Said Bouah: “We are fed up of exploitation. Look, diamonds and gold are mined in our country. They come for polishing in India and then are sold in Belgium. May I ask you the rationale behind this …none. Why not have a direct access between the two countries and lessen the expropriation? It’s time that Africa, Asia and Latin America come together.”

Ngocobo added: “As for India, it doesn’t have a colonial attitude that other Asian countries harbour. What I mean by colonial attitude is the expropriation attitude. We had tie-ups with Chinese companies and they showed interest also, but then they wanted raw materials and use our resources in return. And nowadays we are very particular about our ecology.”

Bouah agreed: “This is one of the major reasons that we like Gandhian philosophy.

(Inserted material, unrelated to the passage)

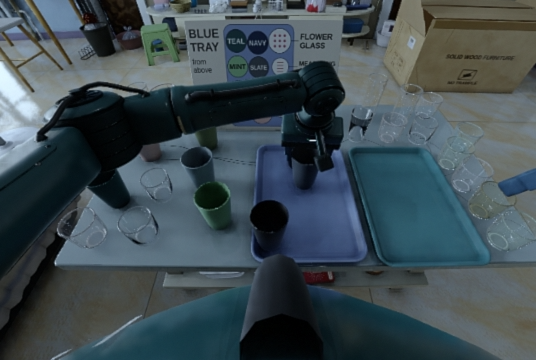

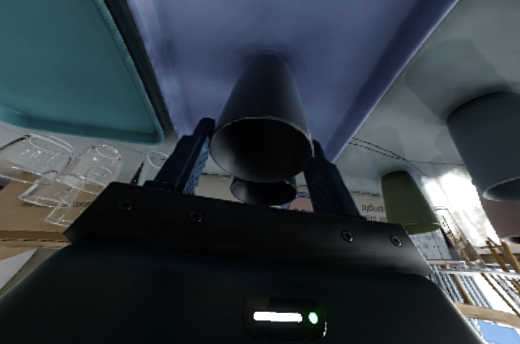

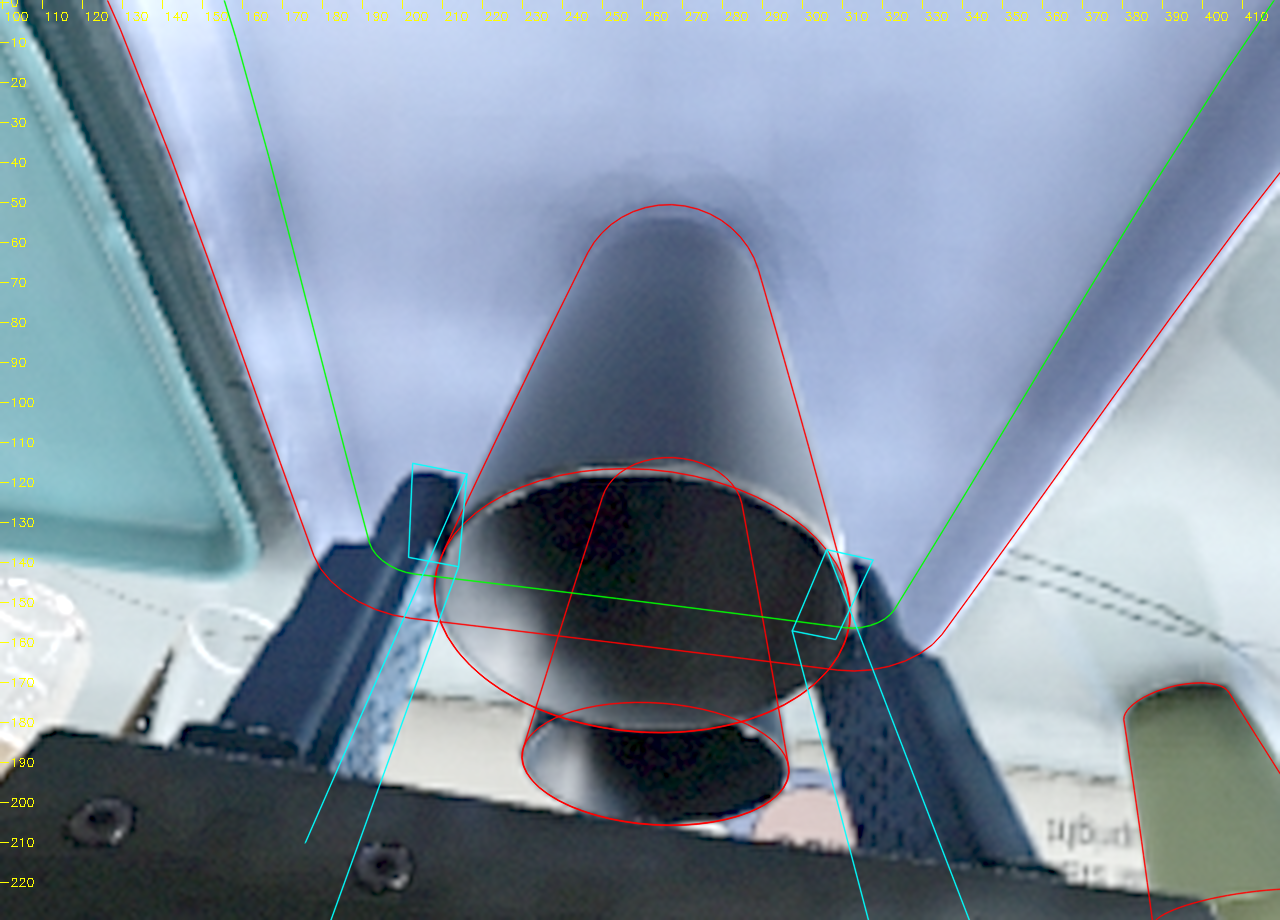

For example, even though we are looking for investments and joint ventures, we don’t want to compromise with nature, ecology or for that matter our sovereignty. Indians love, respect and cherish these values.”

As per existing norms, in any joint venture, barring the small ones, South Africans will have a majority stake. Moreover, every firm, specially those that were run by whites for generations, will have qualified blacks on their decision-making boards, he pointed out.

“It is mandatory and compulsory that in every partnership, one of them will have to be a native black. Most of the powerful companies from India respect and in fact encourage this self-pride,” said Donee Kruger, project manager, investment promotion (manufacturing) of the South African Trade and Investment Board.